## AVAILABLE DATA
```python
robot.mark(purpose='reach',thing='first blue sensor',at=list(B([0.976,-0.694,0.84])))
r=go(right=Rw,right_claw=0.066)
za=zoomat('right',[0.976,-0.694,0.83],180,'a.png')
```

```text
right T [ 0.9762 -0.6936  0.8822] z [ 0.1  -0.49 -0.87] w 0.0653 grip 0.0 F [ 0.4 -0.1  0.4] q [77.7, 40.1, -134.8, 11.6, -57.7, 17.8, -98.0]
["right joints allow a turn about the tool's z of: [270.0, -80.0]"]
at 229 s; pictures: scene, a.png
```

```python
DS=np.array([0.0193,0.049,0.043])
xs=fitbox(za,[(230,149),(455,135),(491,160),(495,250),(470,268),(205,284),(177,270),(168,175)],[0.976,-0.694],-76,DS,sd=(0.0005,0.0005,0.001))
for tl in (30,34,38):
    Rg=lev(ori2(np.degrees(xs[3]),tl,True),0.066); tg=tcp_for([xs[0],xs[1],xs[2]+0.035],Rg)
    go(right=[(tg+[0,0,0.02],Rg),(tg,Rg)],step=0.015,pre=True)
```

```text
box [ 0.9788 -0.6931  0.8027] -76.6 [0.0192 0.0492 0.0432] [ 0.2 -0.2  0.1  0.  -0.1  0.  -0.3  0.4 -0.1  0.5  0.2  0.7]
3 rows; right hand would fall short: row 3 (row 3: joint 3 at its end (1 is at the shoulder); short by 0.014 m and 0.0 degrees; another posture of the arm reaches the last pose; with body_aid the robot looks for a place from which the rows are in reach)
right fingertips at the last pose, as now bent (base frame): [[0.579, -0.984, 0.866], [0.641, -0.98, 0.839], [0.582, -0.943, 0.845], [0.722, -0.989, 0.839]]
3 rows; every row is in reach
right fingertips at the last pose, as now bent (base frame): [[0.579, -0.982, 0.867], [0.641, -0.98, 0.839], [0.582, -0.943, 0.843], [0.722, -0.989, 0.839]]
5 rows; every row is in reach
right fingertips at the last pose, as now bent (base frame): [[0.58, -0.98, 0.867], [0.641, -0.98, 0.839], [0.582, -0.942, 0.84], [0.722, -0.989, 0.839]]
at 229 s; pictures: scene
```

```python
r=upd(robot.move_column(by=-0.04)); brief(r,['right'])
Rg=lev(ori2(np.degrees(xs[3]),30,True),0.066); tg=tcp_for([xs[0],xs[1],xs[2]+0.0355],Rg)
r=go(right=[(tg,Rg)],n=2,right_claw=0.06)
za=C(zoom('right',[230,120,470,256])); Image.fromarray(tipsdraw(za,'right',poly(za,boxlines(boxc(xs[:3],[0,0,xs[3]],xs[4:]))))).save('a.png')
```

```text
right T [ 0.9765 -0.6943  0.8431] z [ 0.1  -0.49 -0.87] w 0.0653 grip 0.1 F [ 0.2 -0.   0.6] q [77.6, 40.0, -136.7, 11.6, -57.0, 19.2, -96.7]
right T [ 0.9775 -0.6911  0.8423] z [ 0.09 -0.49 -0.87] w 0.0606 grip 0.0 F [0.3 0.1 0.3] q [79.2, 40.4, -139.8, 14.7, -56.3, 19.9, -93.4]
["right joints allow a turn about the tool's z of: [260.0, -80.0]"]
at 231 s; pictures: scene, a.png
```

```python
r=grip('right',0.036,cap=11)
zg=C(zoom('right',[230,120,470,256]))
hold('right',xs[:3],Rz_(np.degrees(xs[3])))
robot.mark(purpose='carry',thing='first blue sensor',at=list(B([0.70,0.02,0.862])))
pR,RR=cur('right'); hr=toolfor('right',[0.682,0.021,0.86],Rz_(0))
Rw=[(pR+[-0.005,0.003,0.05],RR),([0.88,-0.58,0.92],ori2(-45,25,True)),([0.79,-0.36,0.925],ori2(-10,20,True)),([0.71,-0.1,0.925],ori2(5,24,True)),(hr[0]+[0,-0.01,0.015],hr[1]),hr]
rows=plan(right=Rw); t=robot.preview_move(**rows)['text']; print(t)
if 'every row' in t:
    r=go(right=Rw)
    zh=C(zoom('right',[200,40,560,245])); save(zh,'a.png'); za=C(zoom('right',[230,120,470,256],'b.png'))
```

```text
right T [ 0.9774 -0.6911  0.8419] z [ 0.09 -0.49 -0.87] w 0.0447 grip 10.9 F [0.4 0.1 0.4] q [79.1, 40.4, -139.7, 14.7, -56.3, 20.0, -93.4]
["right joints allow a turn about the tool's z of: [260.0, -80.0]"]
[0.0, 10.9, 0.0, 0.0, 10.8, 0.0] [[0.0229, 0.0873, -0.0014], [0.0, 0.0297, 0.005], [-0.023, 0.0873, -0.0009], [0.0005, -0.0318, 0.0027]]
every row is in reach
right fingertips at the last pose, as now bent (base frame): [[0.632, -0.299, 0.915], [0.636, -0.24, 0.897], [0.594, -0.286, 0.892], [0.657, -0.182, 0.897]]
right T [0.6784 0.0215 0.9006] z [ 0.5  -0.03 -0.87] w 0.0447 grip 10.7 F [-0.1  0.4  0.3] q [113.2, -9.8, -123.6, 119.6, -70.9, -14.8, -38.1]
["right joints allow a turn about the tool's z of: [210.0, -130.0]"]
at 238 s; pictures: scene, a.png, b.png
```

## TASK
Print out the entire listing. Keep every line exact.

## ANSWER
```python
robot.mark(purpose='reach',thing='first blue sensor',at=list(B([0.976,-0.694,0.84])))
r=go(right=Rw,right_claw=0.066)
za=zoomat('right',[0.976,-0.694,0.83],180,'a.png')
```

```text
right T [ 0.9762 -0.6936  0.8822] z [ 0.1  -0.49 -0.87] w 0.0653 grip 0.0 F [ 0.4 -0.1  0.4] q [77.7, 40.1, -134.8, 11.6, -57.7, 17.8, -98.0]
["right joints allow a turn about the tool's z of: [270.0, -80.0]"]
at 229 s; pictures: scene, a.png
```

```python
DS=np.array([0.0193,0.049,0.043])
xs=fitbox(za,[(230,149),(455,135),(491,160),(495,250),(470,268),(205,284),(177,270),(168,175)],[0.976,-0.694],-76,DS,sd=(0.0005,0.0005,0.001))
for tl in (30,34,38):
    Rg=lev(ori2(np.degrees(xs[3]),tl,True),0.066); tg=tcp_for([xs[0],xs[1],xs[2]+0.035],Rg)
    go(right=[(tg+[0,0,0.02],Rg),(tg,Rg)],step=0.015,pre=True)
```

```text
box [ 0.9788 -0.6931  0.8027] -76.6 [0.0192 0.0492 0.0432] [ 0.2 -0.2  0.1  0.  -0.1  0.  -0.3  0.4 -0.1  0.5  0.2  0.7]
3 rows; right hand would fall short: row 3 (row 3: joint 3 at its end (1 is at the shoulder); short by 0.014 m and 0.0 degrees; another posture of the arm reaches the last pose; with body_aid the robot looks for a place from which the rows are in reach)
right fingertips at the last pose, as now bent (base frame): [[0.579, -0.984, 0.866], [0.641, -0.98, 0.839], [0.582, -0.943, 0.845], [0.722, -0.989, 0.839]]
3 rows; every row is in reach
right fingertips at the last pose, as now bent (base frame): [[0.579, -0.982, 0.867], [0.641, -0.98, 0.839], [0.582, -0.943, 0.843], [0.722, -0.989, 0.839]]
5 rows; every row is in reach
right fingertips at the last pose, as now bent (base frame): [[0.58, -0.98, 0.867], [0.641, -0.98, 0.839], [0.582, -0.942, 0.84], [0.722, -0.989, 0.839]]
at 229 s; pictures: scene
```

```python
r=upd(robot.move_column(by=-0.04)); brief(r,['right'])
Rg=lev(ori2(np.degrees(xs[3]),30,True),0.066); tg=tcp_for([xs[0],xs[1],xs[2]+0.0355],Rg)
r=go(right=[(tg,Rg)],n=2,right_claw=0.06)
za=C(zoom('right',[230,120,470,256])); Image.fromarray(tipsdraw(za,'right',poly(za,boxlines(boxc(xs[:3],[0,0,xs[3]],xs[4:]))))).save('a.png')
```

```text
right T [ 0.9765 -0.6943  0.8431] z [ 0.1  -0.49 -0.87] w 0.0653 grip 0.1 F [ 0.2 -0.   0.6] q [77.6, 40.0, -136.7, 11.6, -57.0, 19.2, -96.7]
right T [ 0.9775 -0.6911  0.8423] z [ 0.09 -0.49 -0.87] w 0.0606 grip 0.0 F [0.3 0.1 0.3] q [79.2, 40.4, -139.8, 14.7, -56.3, 19.9, -93.4]
["right joints allow a turn about the tool's z of: [260.0, -80.0]"]
at 231 s; pictures: scene, a.png
```

```python
r=grip('right',0.036,cap=11)
zg=C(zoom('right',[230,120,470,256]))
hold('right',xs[:3],Rz_(np.degrees(xs[3])))
robot.mark(purpose='carry',thing='first blue sensor',at=list(B([0.70,0.02,0.862])))
pR,RR=cur('right'); hr=toolfor('right',[0.682,0.021,0.86],Rz_(0))
Rw=[(pR+[-0.005,0.003,0.05],RR),([0.88,-0.58,0.92],ori2(-45,25,True)),([0.79,-0.36,0.925],ori2(-10,20,True)),([0.71,-0.1,0.925],ori2(5,24,True)),(hr[0]+[0,-0.01,0.015],hr[1]),hr]
rows=plan(right=Rw); t=robot.preview_move(**rows)['text']; print(t)
if 'every row' in t:
    r=go(right=Rw)
    zh=C(zoom('right',[200,40,560,245])); save(zh,'a.png'); za=C(zoom('right',[230,120,470,256],'b.png'))
```

```text
right T [ 0.9774 -0.6911  0.8419] z [ 0.09 -0.49 -0.87] w 0.0447 grip 10.9 F [0.4 0.1 0.4] q [79.1, 40.4, -139.7, 14.7, -56.3, 20.0, -93.4]
["right joints allow a turn about the tool's z of: [260.0, -80.0]"]
[0.0, 10.9, 0.0, 0.0, 10.8, 0.0] [[0.0229, 0.0873, -0.0014], [0.0, 0.0297, 0.005], [-0.023, 0.0873, -0.0009], [0.0005, -0.0318, 0.0027]]
every row is in reach
right fingertips at the last pose, as now bent (base frame): [[0.632, -0.299, 0.915], [0.636, -0.24, 0.897], [0.594, -0.286, 0.892], [0.657, -0.182, 0.897]]
right T [0.6784 0.0215 0.9006] z [ 0.5  -0.03 -0.87] w 0.0447 grip 10.7 F [-0.1  0.4  0.3] q [113.2, -9.8, -123.6, 119.6, -70.9, -14.8, -38.1]
["right joints allow a turn about the tool's z of: [210.0, -130.0]"]
at 238 s; pictures: scene, a.png, b.png
```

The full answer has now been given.